I recently learned that this year’s Nobel Prize in Physics went to a team of scientists who conducted experiments on quantum tunneling. Their experiments were conducted in the 1980s, which is typical of how the Nobel committees work—it takes around thirty years for a scientific consensus to build that a body of work was truly worthy of a Nobel Prize.
I was interested in this news because, like most sci-fi nerds, I have an unflagging fascination with quantum mechanics. Heck, I even have a passing understanding of the fundamentals. (No, not just from Star Trek; I’ve read a few actual books! With facts, and stuff!) A few years ago, I even tried to write a non-fiction book about Bell’s Theorem, which is a famous consent in Quantum Mechanics, albeit one that you’ve probably never heard of (unless you’re a physicist or a science teacher or a sci-fi nerd).
To be frank, I had never heard of it either, until I read about it in a science book and then ventured to the Wikipedia page, where I learned that the theorem was written by an Anglo-Irish physicist named John Stewart Bell in the 1960s, and it hit the scientific community like a hurricane. Later, in 1975, another physicist Henry Stapp called it “the most profound discovery of science.”
When I read this quote, I thought, “Whoa, dude! If it’s really the most ‘profound discovery of science’,” I should probably learn something about it.”
And I did. Sort of.
Obviously, I will never really understand the underlying math, or even the root concepts that the math represents (which is one reason I abandoned the aforementioned book project). But the theorem itself is pretty easy to understand….
Imagine you have a drawer full of socks. Some of the socks are long and some are short. Some are white and some are black. And all combinations of these properties (length, color) are represented. Also, imagine that each time you do laundry, you fold the socks into those tight, little grenade pairs so that you don’t have to go fumbling for a match each morning.
Unfortunately, you have a mischievous teenager in the house. Said teenager secretly comes into your room one night, undoes all the grenades, and remakes them—only this time, instead of matching socks on color and length, the little brat makes sure that the pairs never match on either of these properties. That is, a short sock can only be matched with a long sock, and a white sock can only be matched with a black sock.
The next day, you discover the trick. Nevertheless, you decide to continue with a long-planned experiment. You put on a blindfold, reach into the drawer, and get out one (mismatched) sock grenade. With the blindfold still on, you unwind the grenade and put one sock in a little cardboard box and the other sock in another box. You seal both boxes. Then, (you can take the blindfold off now), you drive the boxes to FedEx and mail one to your friend Alice in New York and the other to your friend Bob in Los Angeles.

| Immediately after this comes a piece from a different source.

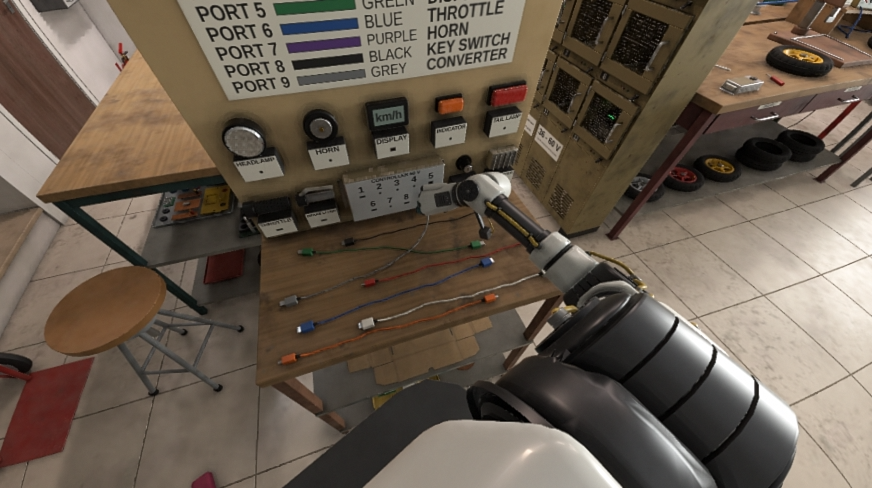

When your friends get their packages, each does an experiment. Actually, they have a choice of doing one of two possible experiments: they can either X-Ray the box and see if the sock inside is long or short (but they can’t see its color), OR they can open the box lid just a sliver and see if the sock inside is black or white (but they can’t see its length). It’s totally up to Alice and Bob to choose which of these two tests to use (they might even flip a coin to decide, making it totally random). When each test is done, the results are tallied as follows: If the sock is white, the result is 1; if black, -1. If the sock is long, the result is 1: if short, -1. Alice and Bob then send you an email, telling you which test they chose and their (1 or -1) result.
Now, if all this sock-drawer rigmarole seems pointless and complicated, bear with me.
One thing you might have noticed about this experiment is that the moment Alice or Bob conducts their experiment, they can instantly realize something about the other friend’s sock-in-a-box. Namely, Alice knows that if she got a white sock, then Bob got a black sock; if she got a short sock, then Bob got a long sock. And vice-versa and verse-visa.
This instantaneous quality of their respective realizations is true whether they are on opposite sides of North America or of the Milky Way galaxy. It doesn’t matter. And while, to a naive observer, this realization might seem to suggest that some kind of faster-than-light communication has occurred between Alice and Bob, we know that this is merely an illusion. The blackness/whiteness and shortness/longness of the sock was already decided when the socks first went into their boxes in your bedroom; the friends just couldn’t see it. (This secret-but-already-decided quality is called a hidden variable by physicists in discussions of such things.)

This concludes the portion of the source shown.